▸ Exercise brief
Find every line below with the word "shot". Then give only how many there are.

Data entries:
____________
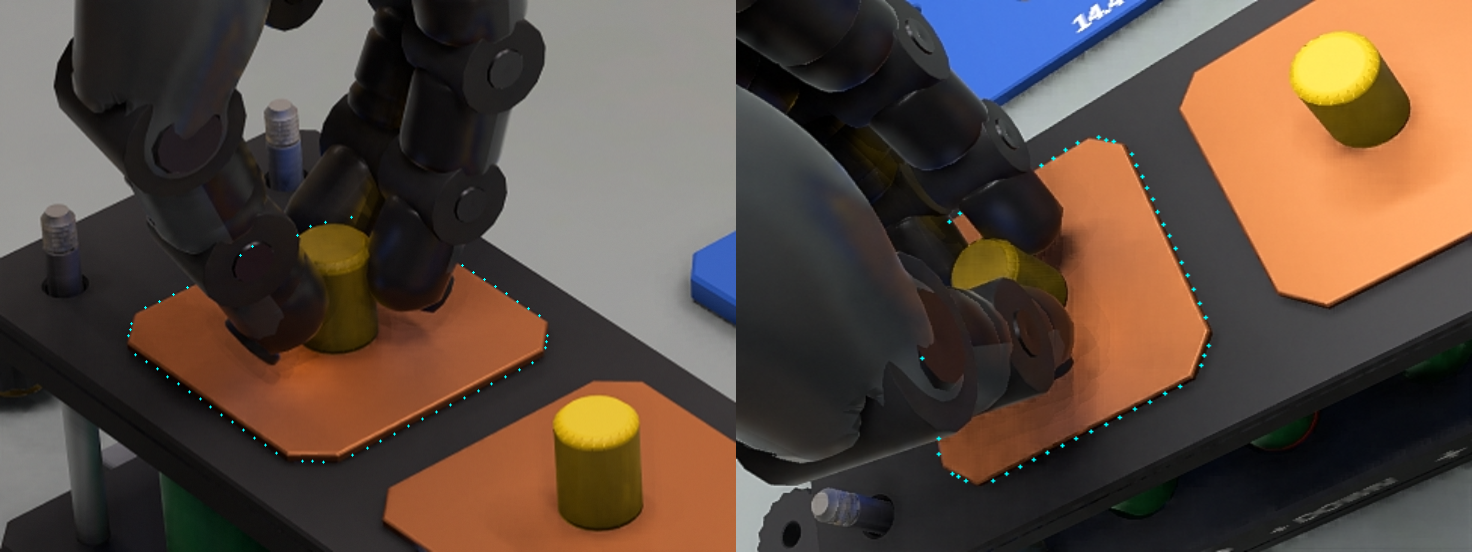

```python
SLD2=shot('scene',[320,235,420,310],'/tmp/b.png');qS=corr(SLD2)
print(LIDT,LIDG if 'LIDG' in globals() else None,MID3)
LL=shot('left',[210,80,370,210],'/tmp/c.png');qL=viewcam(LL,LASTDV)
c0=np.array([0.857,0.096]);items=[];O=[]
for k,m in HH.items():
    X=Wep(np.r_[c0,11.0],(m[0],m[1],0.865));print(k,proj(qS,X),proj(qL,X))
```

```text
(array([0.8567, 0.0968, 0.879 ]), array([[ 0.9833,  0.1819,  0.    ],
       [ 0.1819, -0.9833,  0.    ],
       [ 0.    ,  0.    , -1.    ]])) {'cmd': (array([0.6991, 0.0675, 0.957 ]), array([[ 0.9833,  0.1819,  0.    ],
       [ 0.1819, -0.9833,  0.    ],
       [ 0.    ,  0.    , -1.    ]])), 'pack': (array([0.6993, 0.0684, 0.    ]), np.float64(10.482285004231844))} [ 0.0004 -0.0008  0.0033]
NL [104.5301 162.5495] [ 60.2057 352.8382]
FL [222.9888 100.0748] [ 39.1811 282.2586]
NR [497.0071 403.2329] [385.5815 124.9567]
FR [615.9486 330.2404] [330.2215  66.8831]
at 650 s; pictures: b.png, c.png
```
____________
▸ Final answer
2